A bem da Língua Portuguesa!

2022.06.28 – Louro de Carvalho

Segunda Conferência dos Oceanos das Nações Unidas

 

Adiada desde 2020 por causa da pandemia de covid-19, a Segunda Conferência dos Oceanos das Nações Unidas (UNOC), em curso em Lisboa, de 27 de junho a 1 de julho deste ano de 2022, tem como tema geral “reforçar a ação dos oceanos com base na ciência e na inovação para a implementação do objetivo de desenvolvimento sustentável 14 (ODS14): avaliação, parcerias e soluções”. E surge num tempo em que o mundo enceta esforços para mobilizar, criar e promover soluções a fim de alcançar os 17 ODS antes de 2030.

Como parte das primeiras fases da Década de Ação para os Objetivos de Desenvolvimento Sustentável, recentemente lançada pelo secretário-geral das Nações Unidas, António Guterres, a Conferência apresenta uma série de soluções inovadoras de base científica, destinadas a lançar um novo capítulo na ação global para os oceanos, cuja gestão sustentável requer a aplicação de tecnologia verde e a utilização inovadora dos recursos marinhos. É necessária uma abordagem às ameaças que comprometem a saúde, a ecologia, a economia e a governação dos oceanos: a acidificação; o lixo marinho e a poluição; a pesca ilegal, não declarada e não regulamentada; e a perda de habitats e de biodiversidade.

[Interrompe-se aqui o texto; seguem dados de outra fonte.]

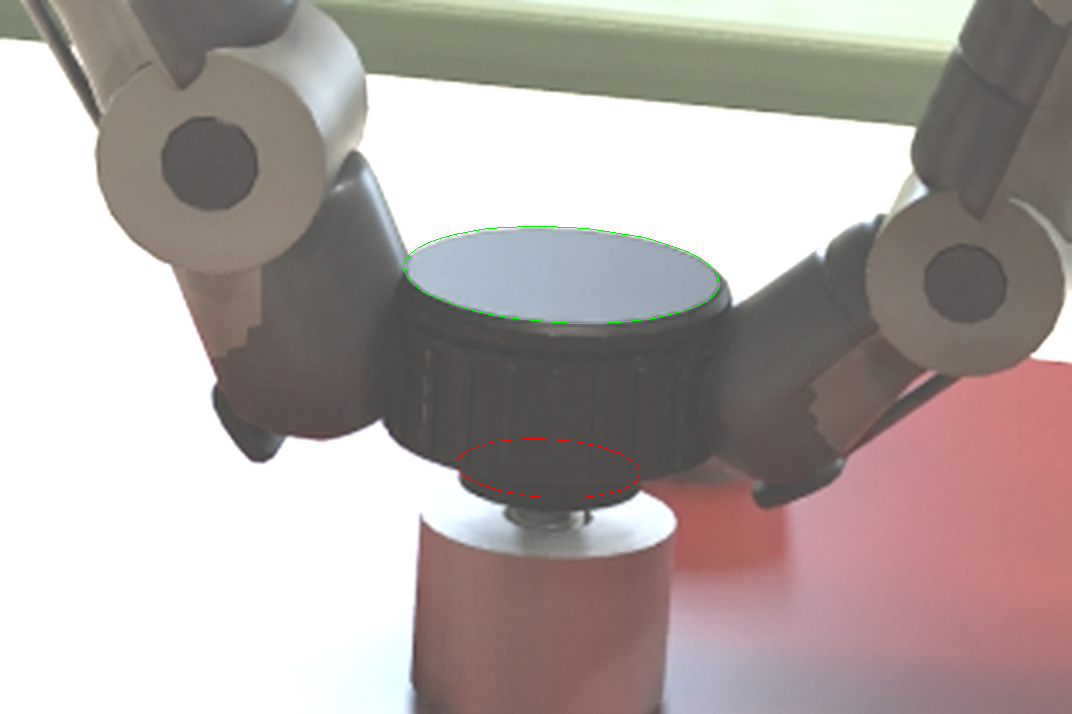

O objetivo do evento, organizado pelos governos de Portugal e do Quénia, é, pois, “mobilizar o apoio global para  implementar, criar, conservar e utilizar, de uma forma sustentável, os mares, oceanos e os recursos marinhos”, visto que, atualmente, as ações humanas vêm tendo impacto negativo nos mares e oceanos, pelo que a sua sustentabilidade deverá ser uma preocupação de todos, abordada por ações ao nível global, nacional, regional e local. A proteção e a conservação dos mares e oceanos estão conexas com a promoção e a proteção o bem-estar da Humanidade.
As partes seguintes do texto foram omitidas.